Rebecca Bernstein: When it comes to studying exoplanets, the first thing you need is resolution. And to get to those extreme resolutions, you need a very large telescope and you need it paired with a very effective instrument. So as I was saying, the next generation of telescopes, the ELTs, are really going to crack open that access to resolving planets from their parents stars in a way that will be dramatically better than what you can do with JWST.

So JWST is a 6.5-meter telescope in space, but when you are talking about the diffraction limit of a telescope, the limiting resolution that it can get, it gets better with the diameter of the telescope. So the larger telescopes can be built on the ground, the next generation, these ELTs. And GMT in particular has not just that larger diameter, but the ability to pair that larger diameter with the ideal instrument. The instrument I was mentioning, GMagAO-X, will actually be able to get to much higher resolutions than any of the other two ELTs that are even being designed today because it can also go to shorter wavelengths. So resolution is a combination of the diameter of the telescope and the wavelength of the observation. Being able to go to shorter wavelengths gets you to those even better resolutions, proportionate with the wavelength of the light.

But also, there's another really key point, which is that if you want to understand how all planets formed, you really want to understand how you end up with a planet that can host life, a system like our solar system, you can't just study the hot, young planets. You need to be able to reach the cool planets that have had time to evolve and develop life and are at those more temperate temperatures so that they can have liquid water without being too hot to host life and without just having that water freeze out. So it's that perfect temperature. Older planets and rocky planets, smaller planets around solar type stars, that is the sweet spot of what we're looking for, and the Giant Magellan Telescope is really going to be unique in its ability to access that regime. The cooler, older planets, closer into their parents star, rocky planets are on solar type stars, and GMagAO-X is the instrument that's going to be able to do it. So, we will be able to take spectra of those planets, and that is something that right now JWST can't get anywhere close to doing.

Sarah Al-Ahmed: Yeah, and to be clear, I mean, JWST can look at the spectra of atmospheres on worlds by seeing the light of the stars actually passing through that atmosphere and trying to deduce what's inside them. But this telescope is trying to do, I mean not just that, but something a little different, actually looking at the reflected light of the star off of these worlds. That is just a whole new level of science that we haven't even begun to crack open yet.
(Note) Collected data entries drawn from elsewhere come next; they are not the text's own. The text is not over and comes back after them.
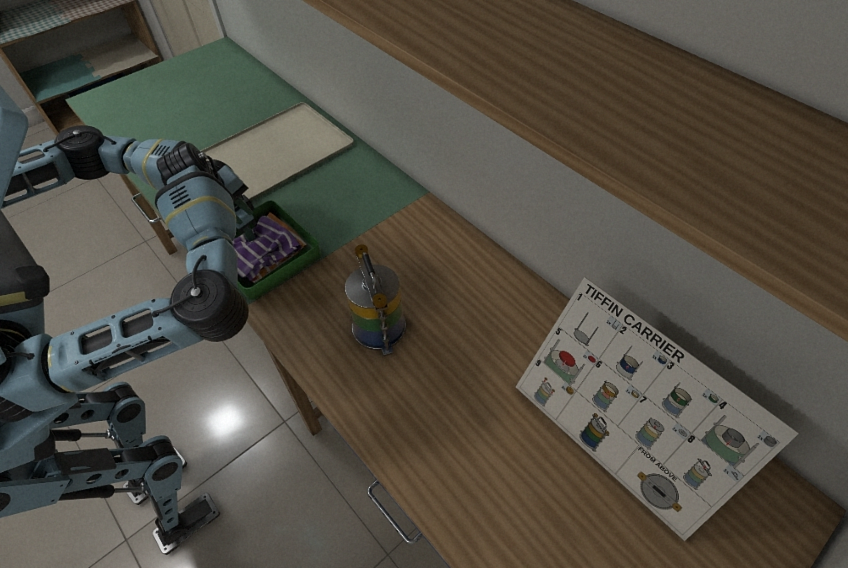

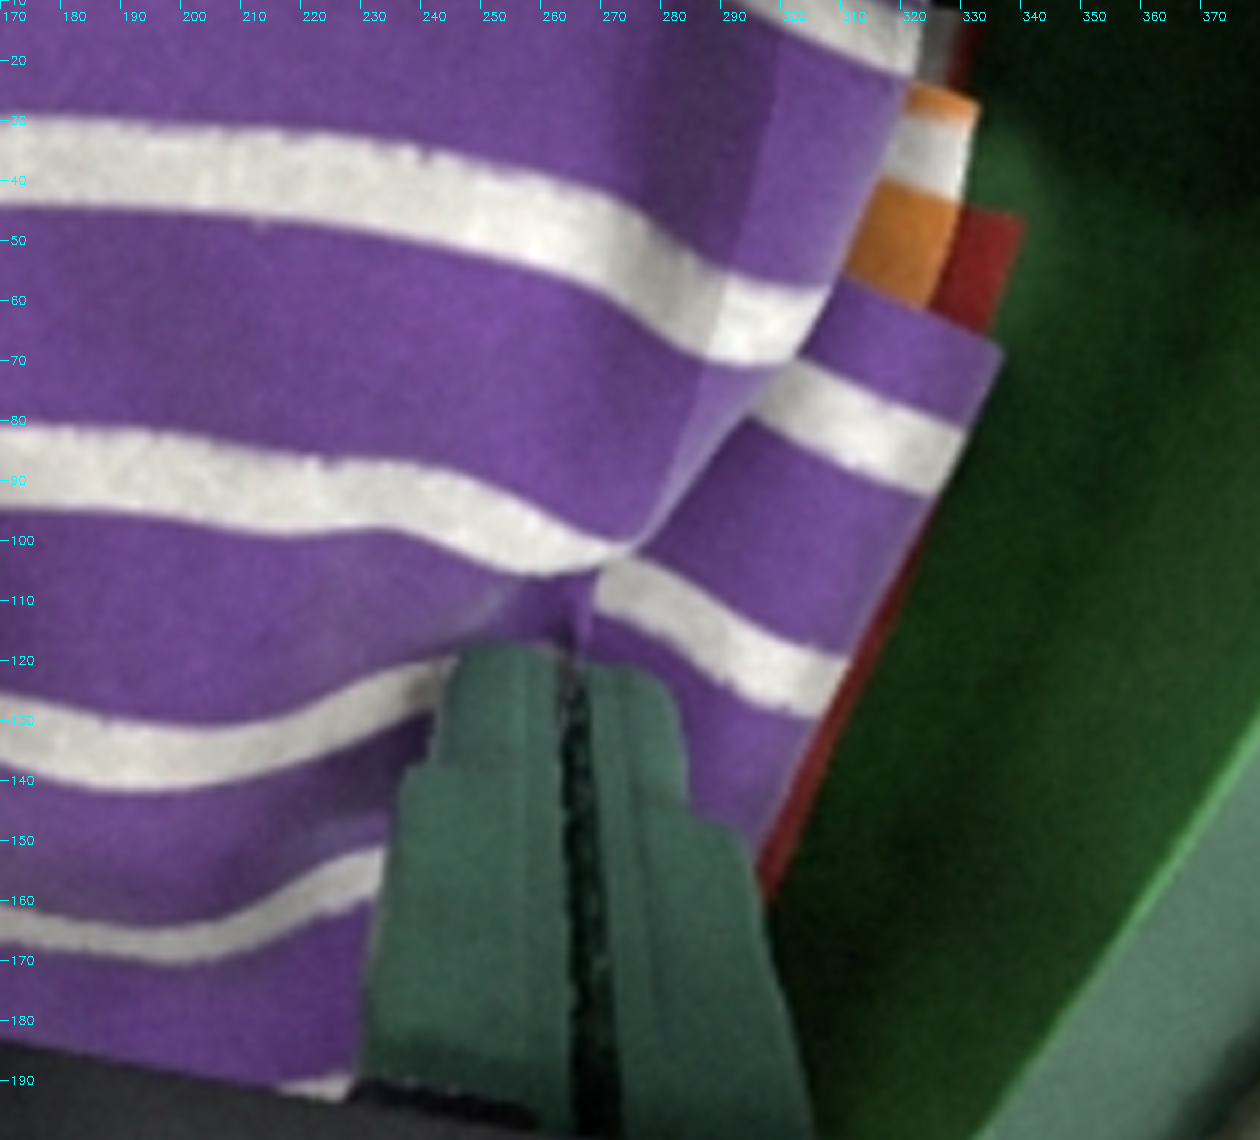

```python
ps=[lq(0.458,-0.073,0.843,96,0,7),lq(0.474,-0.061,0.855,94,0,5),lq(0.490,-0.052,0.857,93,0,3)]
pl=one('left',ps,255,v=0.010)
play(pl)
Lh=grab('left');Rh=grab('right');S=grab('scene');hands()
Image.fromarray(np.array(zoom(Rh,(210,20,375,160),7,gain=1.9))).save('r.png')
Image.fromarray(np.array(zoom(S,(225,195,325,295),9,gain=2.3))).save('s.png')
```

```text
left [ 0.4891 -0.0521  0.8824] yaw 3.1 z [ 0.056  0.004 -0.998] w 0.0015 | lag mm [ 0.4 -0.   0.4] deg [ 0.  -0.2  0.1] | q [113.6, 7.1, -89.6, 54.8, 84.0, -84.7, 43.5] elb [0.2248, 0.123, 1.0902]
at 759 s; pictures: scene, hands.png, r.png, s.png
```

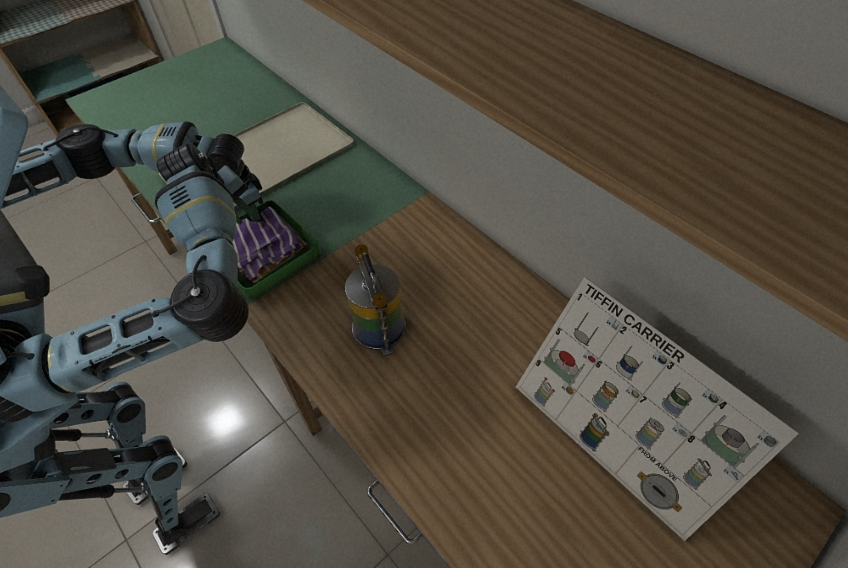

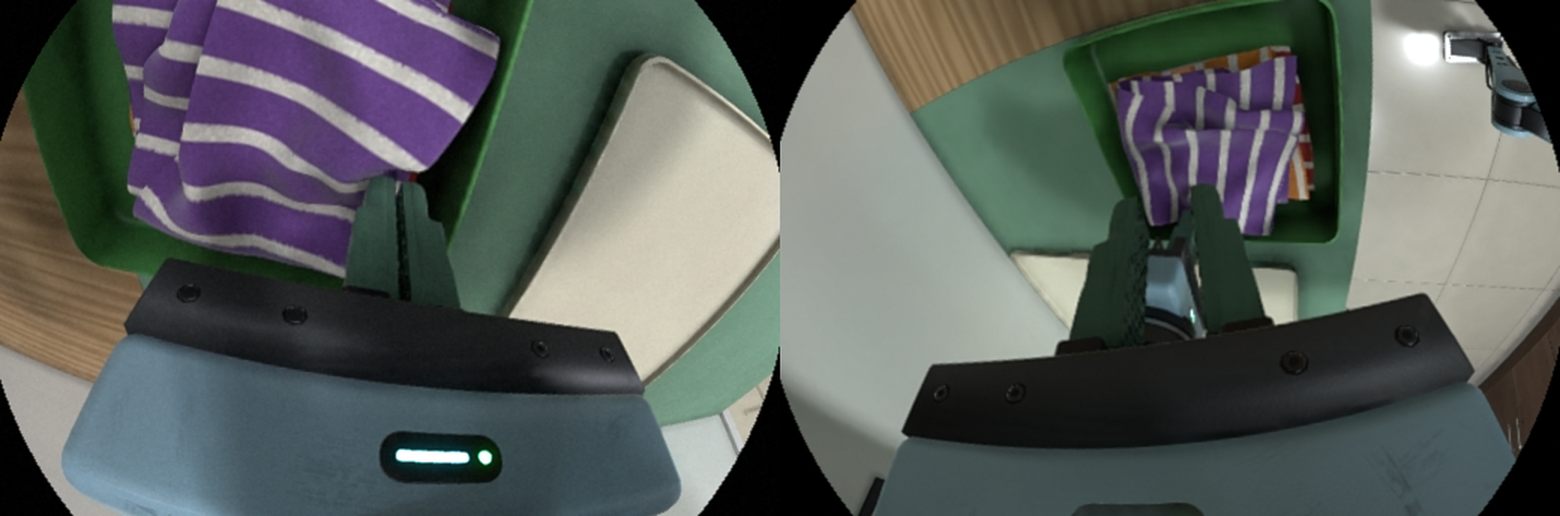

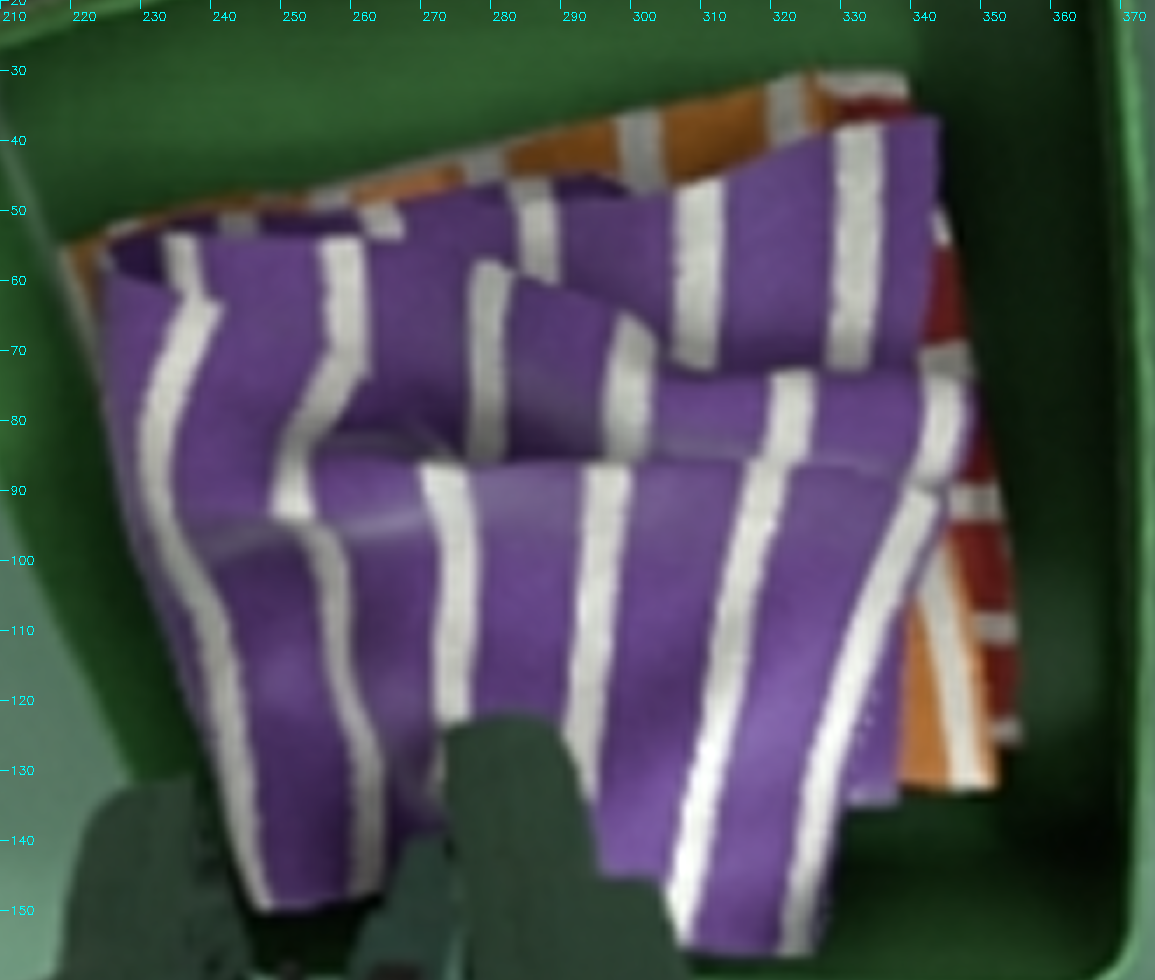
Rebecca Bernstein: That's right, you said the magic phrase. We're looking at the reflected light of the parent star off of these planets. And that's the way we look at the moon, right? We see it in the reflection. We see the light from the sun reflected off it. When you look back at the earth from space or from the moon, you see it reflecting the light of the sun, of its parents star. That's exactly what you need to be able to do in order to study cooler, potentially habitable planets. And you can't do that unless you're looking at optical wavelengths. And again, GMT and GMagAO-X will do that.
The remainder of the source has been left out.